These were the sights from Wednesday tours of a crowded Border Patrol stations in South Texas and Arizona, where thousands of immigrants are being held before they are transferred to other shelters around the country.

It was the first time the media was given access to the facilities since President Barack Obama called the more than 47,000 unaccompanied children who have entered the country illegally this budget year an "urgent humanitarian situation."

Border Patrol stations like the one in Brownsville and Nogales were not meant for long-term custody. Immigrants are supposed to wait there until they are processed and taken to detention centers. But the surge in children arriving without their parents has overwhelmed the U.S. government.

The surge, which has been building for three years, comes amid a steep overall increase in immigrant arrests in southernmost Texas.

The children are mostly from Central America. They pose a particular challenge because the law requires Customs and Border Protection to transfer them to the Department of Health and Human Services within 72 hours. That agency's network of some 100 shelters around the country has been over capacity for months and is now caring for more than 7,600 children.

Children began backing up in already overcrowded Border Patrol stations. Eventually, the Border Patrol began flying them to Arizona, where it set up a massive processing center in the border city of Nogales, where reporters were also granted access on Wednesday. From there, the children are sent to private shelters or temporary housing at barracks on military bases in California, Texas and Oklahoma.

But the children at Fort Brown remain in the custody of an agency ill-equipped to care for them. On Wednesday, dozens of young boys were divided from dozens of young girls. Mothers with children still younger were in another cell.

Happier faces could be found in a side yard just outside the station. There, young children colored pictures under a camouflage tent.

A group of about a dozen girls of perhaps 5 or 6 sat under another tent outside the shower trailer, dark hair wet and shiny. Women wearing blue gloves combed each girl's hair. Tables held stacks of clean bluejeans, T-shirts and toiletries.

Deeper into the yard, teen girls kicked a soccer ball and tossed a football with workers from the Federal Emergency Management Agency.

In Nogales, Arizona, girls playing soccer with two male border agents shrieked when their ball crossed over the chain link fence and away from the small recreational area covered by a white tent.
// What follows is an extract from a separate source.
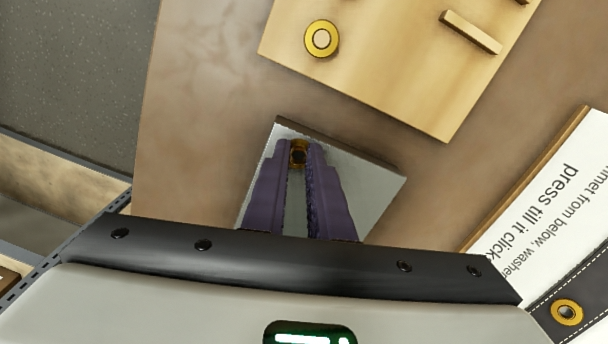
Others playing basketball cheered on their teammates.

But inside, the approximately 1,000 children in the clean, 120,000-square-foot warehouse were silent.

In a roomy area with teenage boys, a large, high-definition TV playing the World Cup went largely ignored.

A small group of boys in that fenced-in area played soccer. But most lay on tiny mattresses and covered themselves with thin, heat-reflective blankets that look like aluminum foil.

Chain link fences 15 feet tall and topped with barbed wire separate the children by age and gender.

Federal agents said they could not provide an estimate of the number of minors at the facility because the figure is fluid as children transition in and out.

Authorities in Nogales have struggled to adjust to their new role as temporary caretakers.

For example, it took a few days of children rejecting breakfast burritos before agents learned that Central Americans aren't accustomed to flour tortillas. FEMA renegotiated its contract with a food vendor to begin receiving corn tortillas instead.

The children are fed three times a day and take turns by group to use the 200-seat dining area.